Трой подумала, что, обладай старая леди даже силой горгоны Медузы, ей не удалось бы сейчас заставить это юное существо окаменеть. И в самом деле, уголки губ миссис Форрестер тронула даже легкая улыбка.
– Полагаю, дорогая, ты ничем не хуже и не лучше основной массы своего поколения, – заключила она. – Чистоты и свежести тебе, во всяком случае, не занимать.
– О да, я чиста, как слезка ангела, и свежа, как огурчик, правда ведь? Как по-вашему, тетя Колумбина, смогу я украсить собой дом Хилли хоть немножко?
– Внешним видом так уж точно, – отвечала пожилая дама. – Что есть, то есть. Остальное будет зависеть от поведения.
– От поведения, – задумчиво повторила Крессида.

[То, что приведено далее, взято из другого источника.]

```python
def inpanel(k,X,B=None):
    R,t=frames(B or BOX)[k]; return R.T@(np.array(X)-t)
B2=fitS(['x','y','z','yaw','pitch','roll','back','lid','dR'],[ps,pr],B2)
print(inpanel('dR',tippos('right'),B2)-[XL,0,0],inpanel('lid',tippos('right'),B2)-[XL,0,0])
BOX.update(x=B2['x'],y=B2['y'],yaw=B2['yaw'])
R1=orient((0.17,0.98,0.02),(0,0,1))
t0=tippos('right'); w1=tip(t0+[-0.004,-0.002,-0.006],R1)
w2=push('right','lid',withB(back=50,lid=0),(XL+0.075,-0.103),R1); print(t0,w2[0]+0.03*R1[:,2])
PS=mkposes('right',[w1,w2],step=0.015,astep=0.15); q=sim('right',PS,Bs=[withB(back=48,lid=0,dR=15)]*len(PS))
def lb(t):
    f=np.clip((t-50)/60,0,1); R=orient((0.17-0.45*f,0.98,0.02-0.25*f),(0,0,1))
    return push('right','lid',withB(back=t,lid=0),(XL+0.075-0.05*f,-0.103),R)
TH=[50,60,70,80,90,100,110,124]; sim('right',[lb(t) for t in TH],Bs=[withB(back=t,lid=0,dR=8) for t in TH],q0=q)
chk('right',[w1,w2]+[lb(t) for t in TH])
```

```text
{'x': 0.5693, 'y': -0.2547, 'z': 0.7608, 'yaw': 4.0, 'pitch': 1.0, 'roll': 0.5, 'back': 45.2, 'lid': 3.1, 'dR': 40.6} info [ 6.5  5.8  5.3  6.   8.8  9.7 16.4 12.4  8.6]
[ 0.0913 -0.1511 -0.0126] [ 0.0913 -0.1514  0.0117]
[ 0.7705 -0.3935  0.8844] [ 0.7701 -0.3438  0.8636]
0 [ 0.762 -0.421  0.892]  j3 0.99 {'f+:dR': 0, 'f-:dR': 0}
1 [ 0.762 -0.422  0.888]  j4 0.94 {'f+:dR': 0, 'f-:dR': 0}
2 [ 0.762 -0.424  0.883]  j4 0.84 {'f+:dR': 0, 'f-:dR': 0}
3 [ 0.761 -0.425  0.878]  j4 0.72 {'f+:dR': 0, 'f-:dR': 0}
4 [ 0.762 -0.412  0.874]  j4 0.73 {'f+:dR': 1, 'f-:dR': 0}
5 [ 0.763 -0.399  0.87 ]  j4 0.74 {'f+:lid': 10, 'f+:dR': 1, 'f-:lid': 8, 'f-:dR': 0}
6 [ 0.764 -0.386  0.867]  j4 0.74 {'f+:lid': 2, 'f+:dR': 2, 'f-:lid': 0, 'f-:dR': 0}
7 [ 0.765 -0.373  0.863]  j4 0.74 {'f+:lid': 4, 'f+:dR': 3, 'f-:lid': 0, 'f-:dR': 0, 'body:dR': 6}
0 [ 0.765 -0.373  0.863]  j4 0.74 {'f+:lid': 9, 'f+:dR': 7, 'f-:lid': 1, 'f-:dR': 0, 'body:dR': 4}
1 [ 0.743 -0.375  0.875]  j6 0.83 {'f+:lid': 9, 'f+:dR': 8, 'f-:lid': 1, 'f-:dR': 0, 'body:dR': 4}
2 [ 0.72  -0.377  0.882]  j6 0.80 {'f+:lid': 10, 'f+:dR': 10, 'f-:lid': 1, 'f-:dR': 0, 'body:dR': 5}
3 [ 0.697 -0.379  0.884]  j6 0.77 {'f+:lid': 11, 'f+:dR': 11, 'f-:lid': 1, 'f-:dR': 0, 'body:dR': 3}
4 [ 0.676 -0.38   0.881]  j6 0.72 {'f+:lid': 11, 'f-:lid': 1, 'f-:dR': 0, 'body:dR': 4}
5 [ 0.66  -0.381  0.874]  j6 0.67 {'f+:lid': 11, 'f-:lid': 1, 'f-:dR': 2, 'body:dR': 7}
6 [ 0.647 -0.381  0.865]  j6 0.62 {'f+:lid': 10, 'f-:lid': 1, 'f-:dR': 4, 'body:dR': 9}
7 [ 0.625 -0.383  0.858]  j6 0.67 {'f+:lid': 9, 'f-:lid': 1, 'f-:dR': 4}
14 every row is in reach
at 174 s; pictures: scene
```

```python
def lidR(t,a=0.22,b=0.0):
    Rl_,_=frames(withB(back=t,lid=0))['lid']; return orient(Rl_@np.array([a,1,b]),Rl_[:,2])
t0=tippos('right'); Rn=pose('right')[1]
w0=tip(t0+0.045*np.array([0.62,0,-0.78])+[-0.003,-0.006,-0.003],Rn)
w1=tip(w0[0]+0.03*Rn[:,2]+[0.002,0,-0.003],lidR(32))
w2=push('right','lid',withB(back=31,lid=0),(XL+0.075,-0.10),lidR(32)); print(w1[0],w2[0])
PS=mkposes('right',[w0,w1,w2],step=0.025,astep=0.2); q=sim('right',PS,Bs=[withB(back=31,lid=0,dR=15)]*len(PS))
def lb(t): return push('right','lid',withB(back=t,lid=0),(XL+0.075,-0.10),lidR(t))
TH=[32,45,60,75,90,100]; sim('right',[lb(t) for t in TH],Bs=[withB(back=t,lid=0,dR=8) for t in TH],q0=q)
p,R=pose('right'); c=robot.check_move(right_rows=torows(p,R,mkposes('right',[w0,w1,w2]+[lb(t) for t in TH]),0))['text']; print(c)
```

Воцарилось молчание. Поленья потрескивали в очаге. Легким дуновением воздуха откуда-то из-под самого потолка слегка качнуло «ветку поцелуев» на ее мишурном шнурочке. Из столовой, отделенной от гостиной толстыми стенами и дверьми, донесся приглушенный смех Хилари. И тоном, столь поразительно далеким от давешнего, что разницу уловил бы и глухой, мисс Тоттенхэм задала очередной вопрос:
– Тетя Колумбина, а могли бы вы назвать меня «великой грешницей»?
– Господи, о чем ты, дитя мое? Что случилось?
Девушка открыла парчовую золотистую сумочку и вынула сложенный вдвое листок бумаги.
– Это я нашла у себя под дверью, когда ходила переодеваться. Хотела дождаться Хилари. Но, наверное, вам обеим тоже надо показать. Вот, пожалуйста.